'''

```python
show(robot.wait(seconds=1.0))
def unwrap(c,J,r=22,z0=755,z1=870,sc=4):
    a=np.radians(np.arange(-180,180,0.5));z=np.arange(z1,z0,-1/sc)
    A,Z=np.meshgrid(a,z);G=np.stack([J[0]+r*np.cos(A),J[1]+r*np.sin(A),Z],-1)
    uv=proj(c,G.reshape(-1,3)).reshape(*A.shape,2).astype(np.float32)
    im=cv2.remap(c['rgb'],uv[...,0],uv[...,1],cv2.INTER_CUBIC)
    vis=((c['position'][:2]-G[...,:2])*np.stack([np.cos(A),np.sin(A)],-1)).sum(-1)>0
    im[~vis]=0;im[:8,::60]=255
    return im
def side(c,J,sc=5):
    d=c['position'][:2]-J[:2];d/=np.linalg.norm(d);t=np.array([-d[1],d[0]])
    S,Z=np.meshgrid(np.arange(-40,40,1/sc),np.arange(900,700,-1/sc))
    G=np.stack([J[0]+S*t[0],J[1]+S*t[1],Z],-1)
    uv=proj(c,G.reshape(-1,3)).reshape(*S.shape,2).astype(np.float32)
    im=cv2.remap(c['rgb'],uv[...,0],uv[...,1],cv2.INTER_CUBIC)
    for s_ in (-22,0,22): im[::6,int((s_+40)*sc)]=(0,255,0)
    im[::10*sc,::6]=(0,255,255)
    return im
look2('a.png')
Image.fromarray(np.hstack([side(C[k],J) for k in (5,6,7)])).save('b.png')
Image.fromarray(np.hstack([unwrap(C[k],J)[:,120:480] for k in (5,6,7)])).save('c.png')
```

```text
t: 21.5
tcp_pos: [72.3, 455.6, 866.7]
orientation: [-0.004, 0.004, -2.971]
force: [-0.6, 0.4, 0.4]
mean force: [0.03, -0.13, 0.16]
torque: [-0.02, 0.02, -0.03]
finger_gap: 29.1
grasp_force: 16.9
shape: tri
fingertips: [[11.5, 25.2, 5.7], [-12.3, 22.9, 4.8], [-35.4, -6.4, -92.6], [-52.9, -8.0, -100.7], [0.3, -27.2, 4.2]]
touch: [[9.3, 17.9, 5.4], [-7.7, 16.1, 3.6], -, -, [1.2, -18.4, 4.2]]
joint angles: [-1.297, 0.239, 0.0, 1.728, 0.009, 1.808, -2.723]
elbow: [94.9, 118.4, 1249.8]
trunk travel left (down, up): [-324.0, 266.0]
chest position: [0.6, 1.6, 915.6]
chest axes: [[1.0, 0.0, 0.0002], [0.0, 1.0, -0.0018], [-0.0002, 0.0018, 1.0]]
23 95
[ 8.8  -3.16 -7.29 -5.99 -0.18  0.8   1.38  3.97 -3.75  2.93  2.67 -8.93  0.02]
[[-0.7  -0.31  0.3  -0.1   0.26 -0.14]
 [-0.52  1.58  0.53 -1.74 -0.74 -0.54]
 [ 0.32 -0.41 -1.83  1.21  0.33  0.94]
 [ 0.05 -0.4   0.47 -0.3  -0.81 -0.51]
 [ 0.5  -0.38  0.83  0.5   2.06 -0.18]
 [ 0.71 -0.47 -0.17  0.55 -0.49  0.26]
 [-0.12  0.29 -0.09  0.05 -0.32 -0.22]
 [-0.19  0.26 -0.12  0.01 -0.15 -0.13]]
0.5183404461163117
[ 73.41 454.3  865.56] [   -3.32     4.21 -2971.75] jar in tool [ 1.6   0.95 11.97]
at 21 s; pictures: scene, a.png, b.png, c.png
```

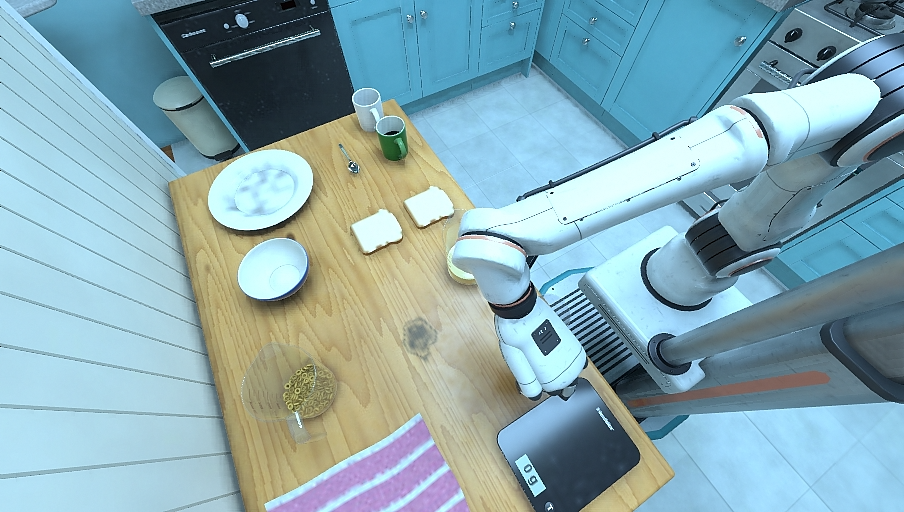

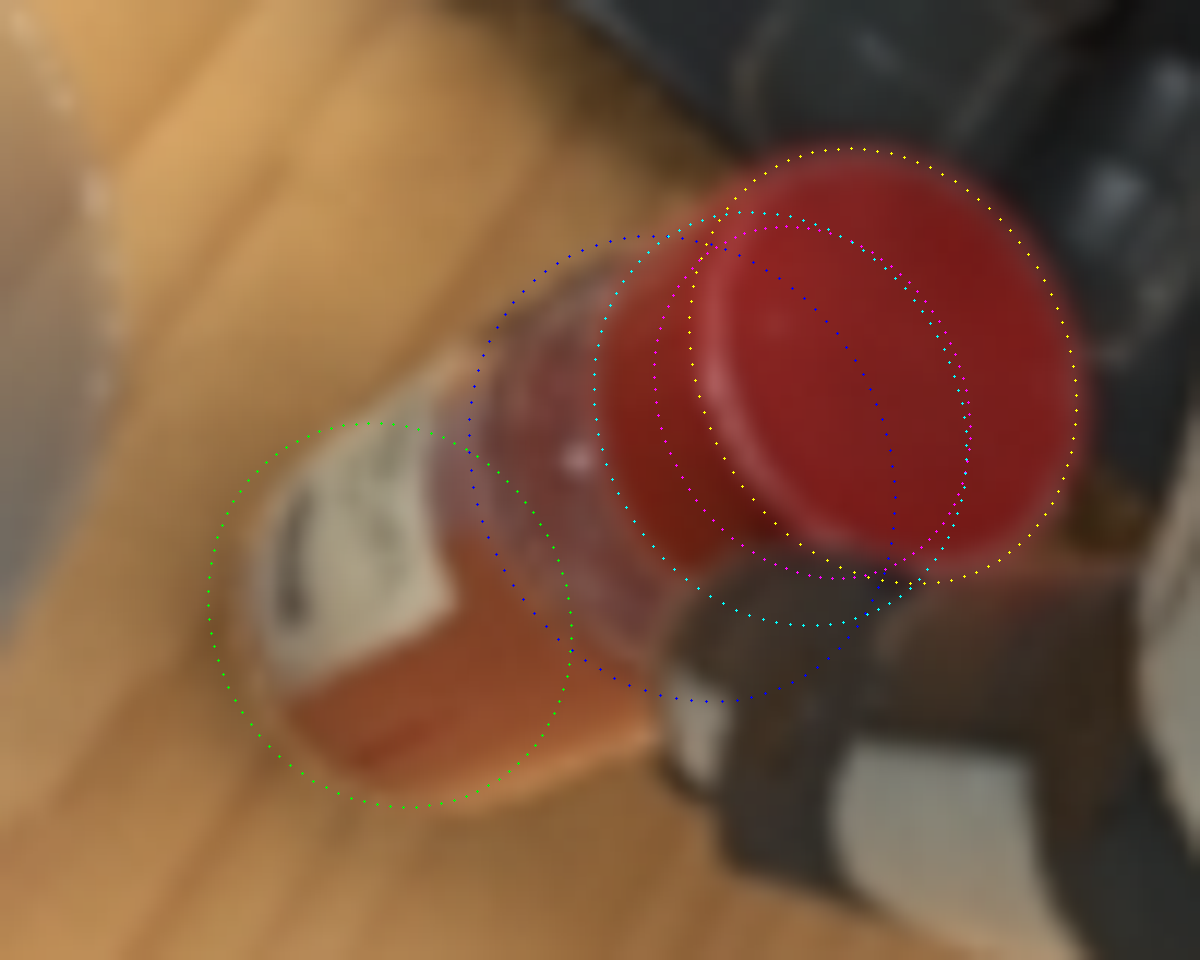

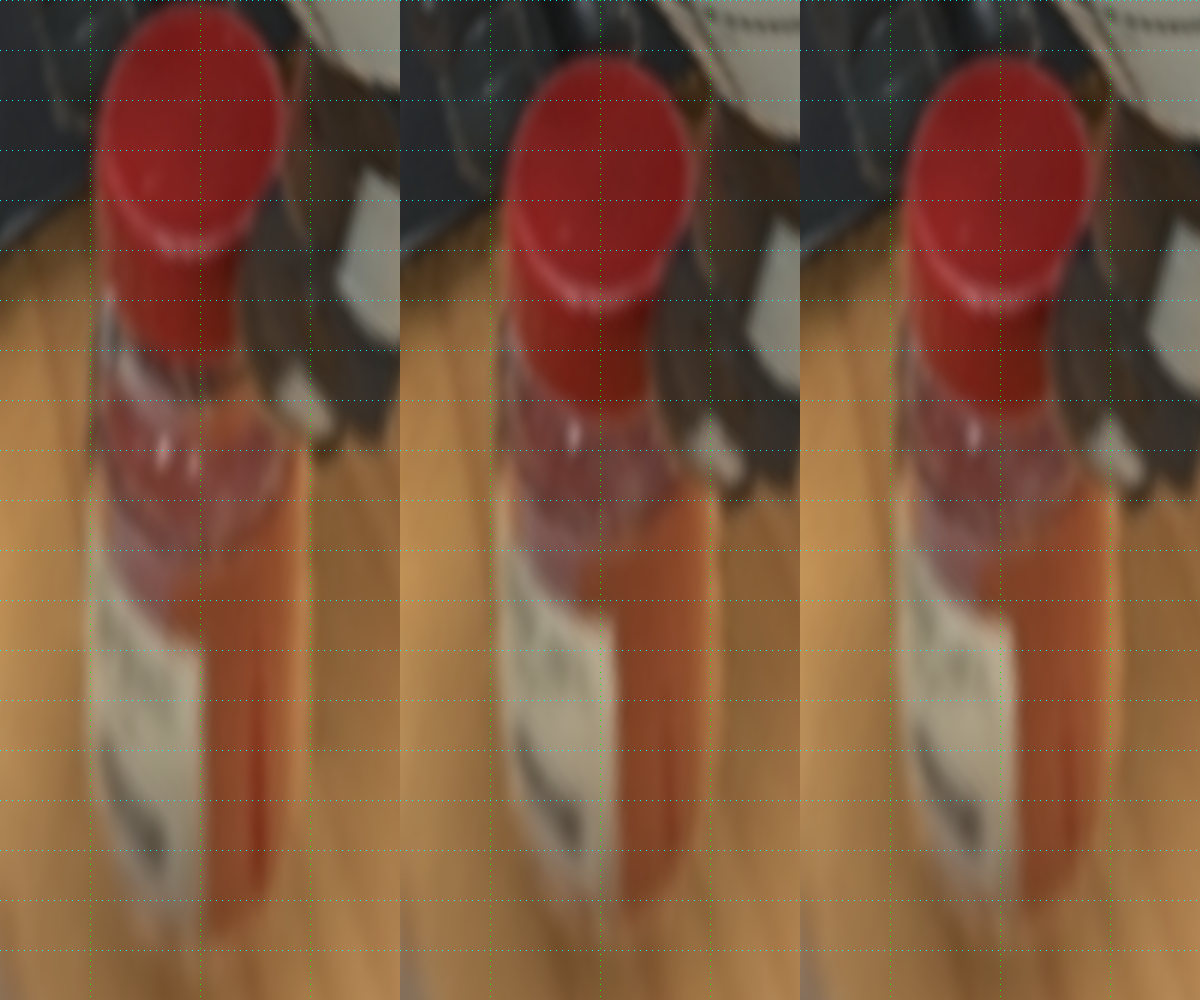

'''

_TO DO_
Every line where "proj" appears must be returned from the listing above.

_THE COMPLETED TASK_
    uv=proj(c,G.reshape(-1,3)).reshape(*A.shape,2).astype(np.float32)
    uv=proj(c,G.reshape(-1,3)).reshape(*S.shape,2).astype(np.float32)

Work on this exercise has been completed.